Esta sensual danza tiene sus orígenes en Egipto, desde donde se extendió tras la invasión turca al resto de países árabes, donde se denomina raks sharqui.
La evolución de esta antigua danza es lo que en Occidente conocemos como danza del vientre. Igual que el Moulin Rouge de Paris, El Casino Opera, en el Cairo, se convirtió en el siglo XX en el lugar donde bailaban las mejores bailarinas del momento.
De aquí salió la gran diva Samia Gamal, que con su con su participación en diversas películas como Ali Baba y los cuarenta ladrones, difundió este arte en todo el mundo.

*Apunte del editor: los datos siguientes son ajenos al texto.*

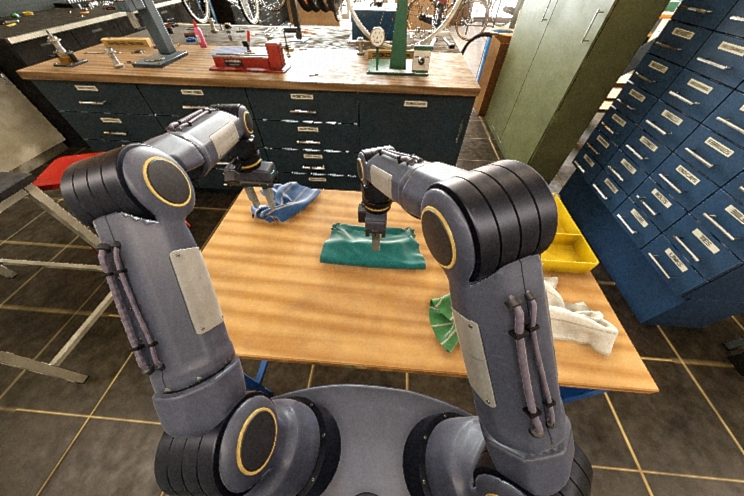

La danza del vientre incluye movimientos del folclore, danza clásica y contemporánea, con grandes desplazamientos, vueltas y movimientos de todas las partes del cuerpo, pero sobre todo de la cadera. Todo esto lo convierte en uno de los bailes más sensuales y femeninos que existen. Por suerte, puedes aprenderlo en escuelas de baile e incluso gimnasios, ya que actualmente es una de las actividades más demandadas por las mujeres.
¿Cómo es una clase?
Las clases se organizan de acuerdo al nivel de las alumnas y estilo de cada profesora. En general para las principiantes los movimientos se centran en conseguir la soltura de caderas y manos. En un segundo nivel se enseñan desplazamiento y, en un tercero, se empiezan a utilizar crótalos, velos, candelabros, bastones o espadas. Las alumnas más avanzadas deben manejar muy bien todas estas técnicas y movimientos para aplicarlas a los ritmos típicos (baladi, máksun…).
Los movimientos que se enseñan son bateas y chimis principalmente, es decir, movimientos vibrantes de las caderas y hombros marcados al compás del laud o el derbake, instrumentos típicos de los países árabes.

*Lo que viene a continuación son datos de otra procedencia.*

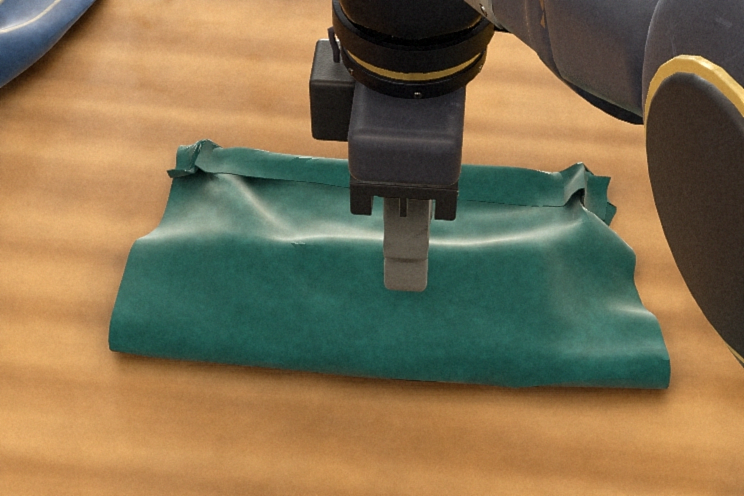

Hoy en día cada profesora o bailarina aplica además sus conocimientos en danza clásica, contemporánea y moderna, dando elegancia y aportando más desplazamientos a los movimientos o coreografías.
Vientre muy sexy
La danza oriental se caracteriza por sus movimientos suaves y fluidos, disociando y coordinando a la vez las diferentes partes del cuerpo. Por ejemplo, los brazos pueden ir a un ritmo diferente del que va marcando la cadera.

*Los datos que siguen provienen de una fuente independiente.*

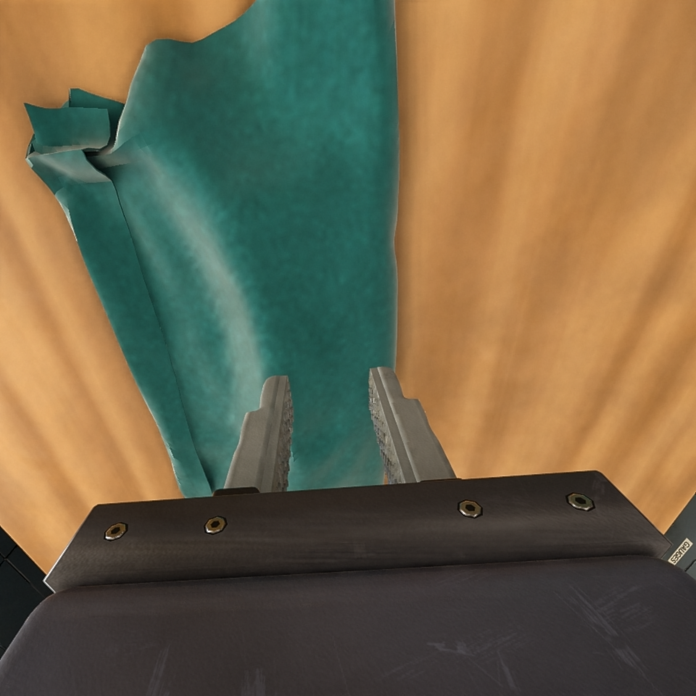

La atención de esta danza se centra precisamente en la cadera y el vientre, alternando movimientos rápidos y lentos. Cuando una mujer comienza a danzar con el vientre, mueve sus caderas en forma de ocho o infinito, ondulando suavemente la columna y cuello, moviendo los brazos al ritmo de la música.
Todo el énfasis se pone en los músculos abdominales, por lo que tu vientre se irá moldeando al ritmo de tu práctica. También se realizan movimientos de pecho y hombros, así como serpenteantes con los brazos.